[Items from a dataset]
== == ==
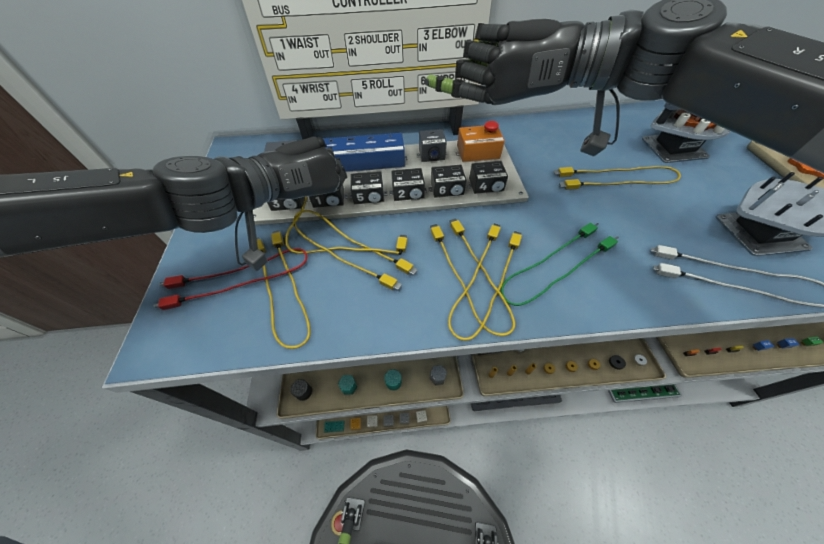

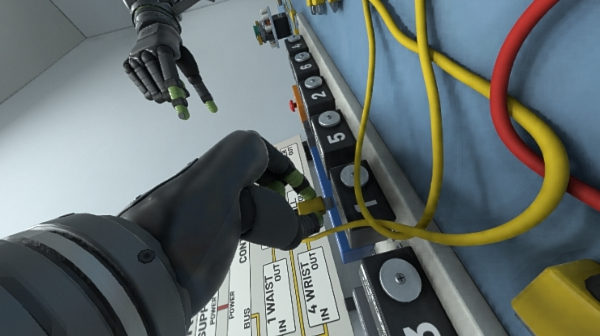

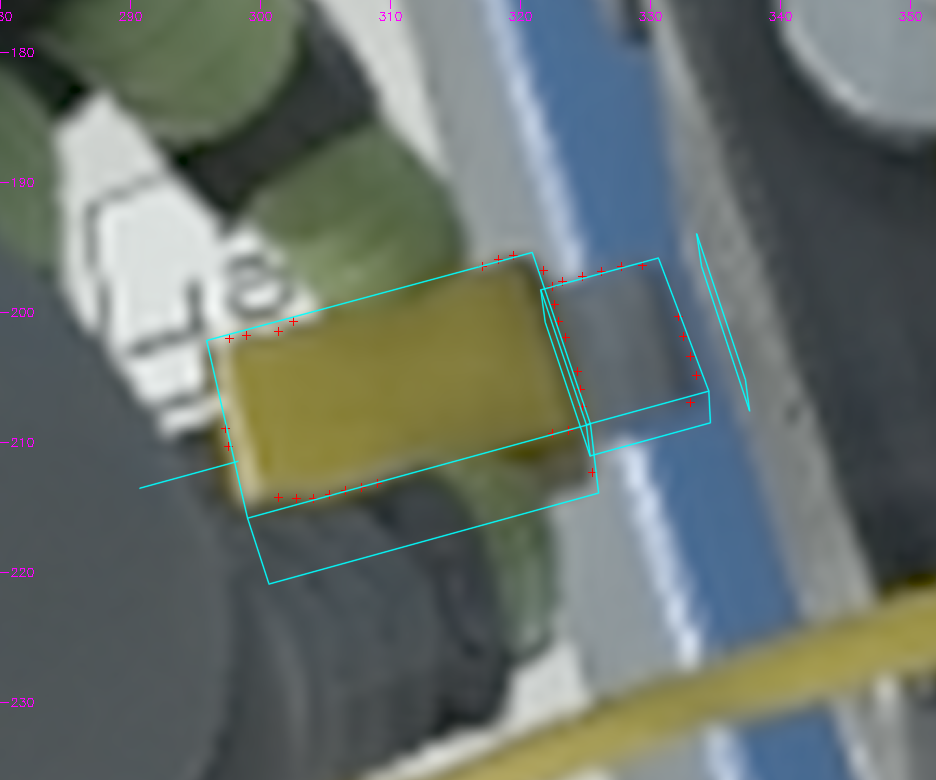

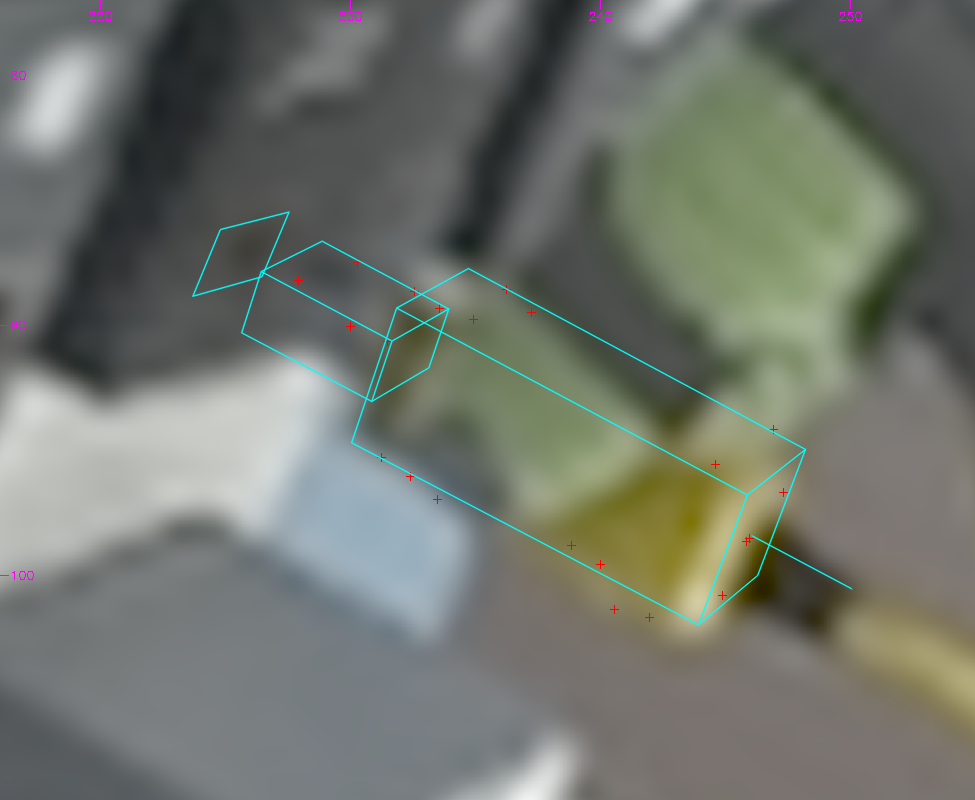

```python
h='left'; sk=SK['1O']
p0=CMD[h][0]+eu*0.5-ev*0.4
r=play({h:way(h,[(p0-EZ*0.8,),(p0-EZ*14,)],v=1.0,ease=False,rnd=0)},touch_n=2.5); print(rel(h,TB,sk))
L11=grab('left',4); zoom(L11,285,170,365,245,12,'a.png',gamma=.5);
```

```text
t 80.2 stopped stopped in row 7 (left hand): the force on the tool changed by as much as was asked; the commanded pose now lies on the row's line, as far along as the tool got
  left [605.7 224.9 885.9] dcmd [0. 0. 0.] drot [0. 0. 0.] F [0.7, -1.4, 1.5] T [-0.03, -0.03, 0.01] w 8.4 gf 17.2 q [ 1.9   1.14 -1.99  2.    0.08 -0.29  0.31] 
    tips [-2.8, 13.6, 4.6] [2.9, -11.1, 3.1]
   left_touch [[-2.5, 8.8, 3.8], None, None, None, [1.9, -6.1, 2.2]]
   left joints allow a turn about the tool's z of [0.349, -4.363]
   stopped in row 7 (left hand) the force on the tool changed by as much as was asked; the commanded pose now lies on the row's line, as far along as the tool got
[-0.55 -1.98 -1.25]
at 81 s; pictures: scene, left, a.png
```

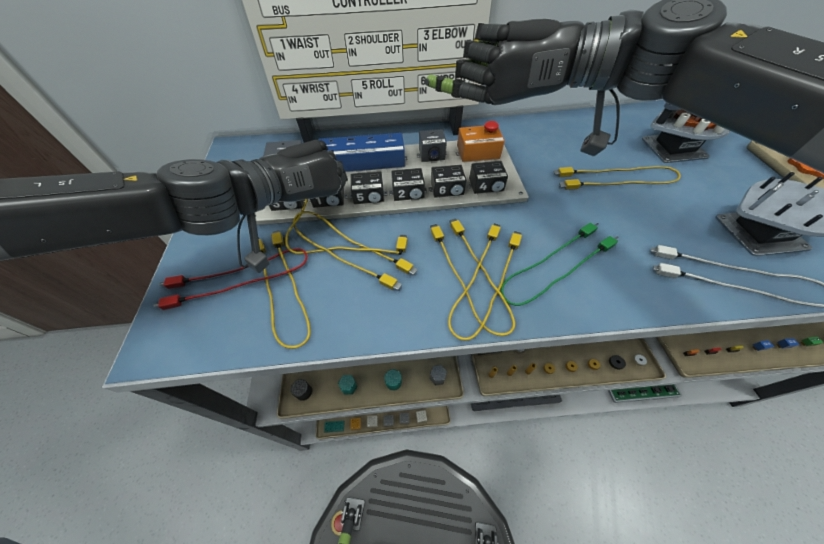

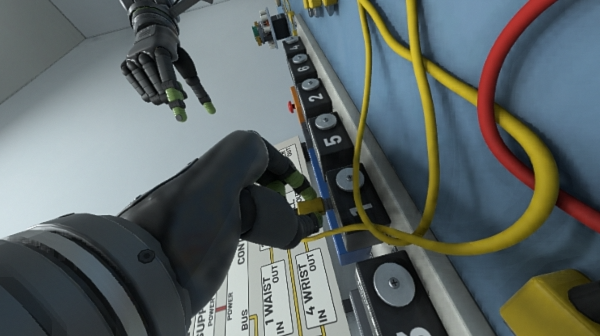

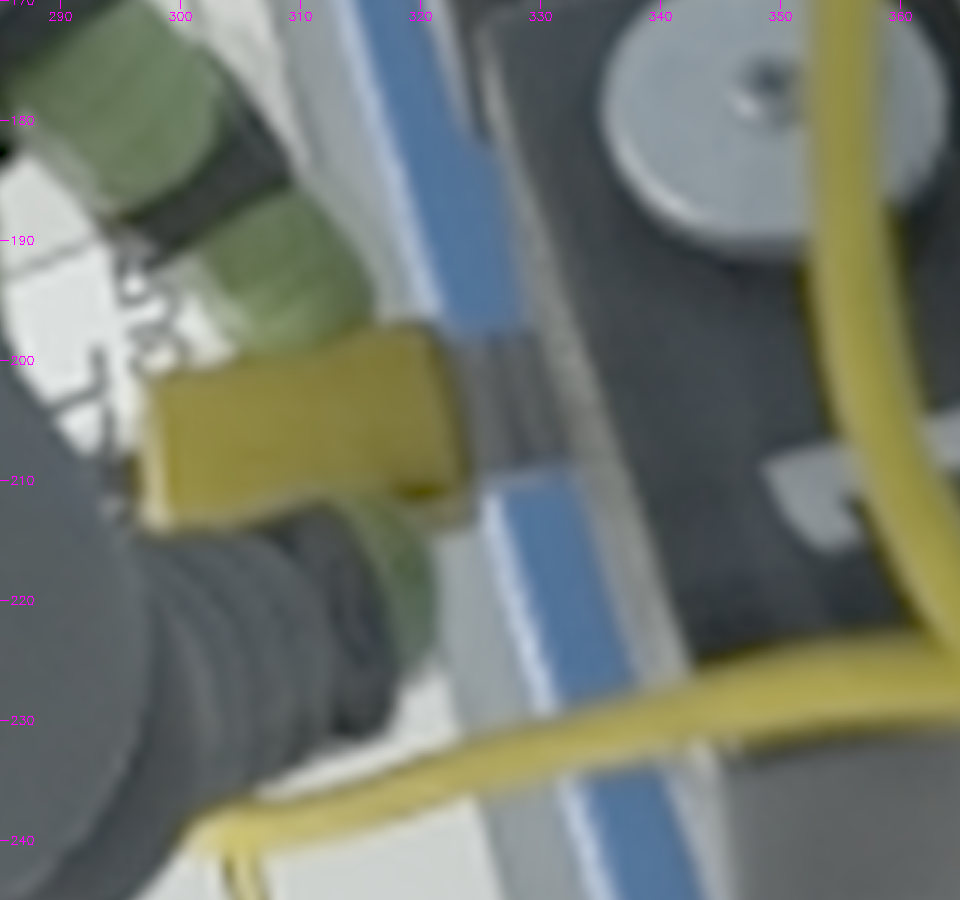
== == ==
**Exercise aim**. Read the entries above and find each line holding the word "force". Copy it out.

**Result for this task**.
t 80.2 stopped stopped in row 7 (left hand): the force on the tool changed by as much as was asked; the commanded pose now lies on the row's line, as far along as the tool got
   stopped in row 7 (left hand) the force on the tool changed by as much as was asked; the commanded pose now lies on the row's line, as far along as the tool got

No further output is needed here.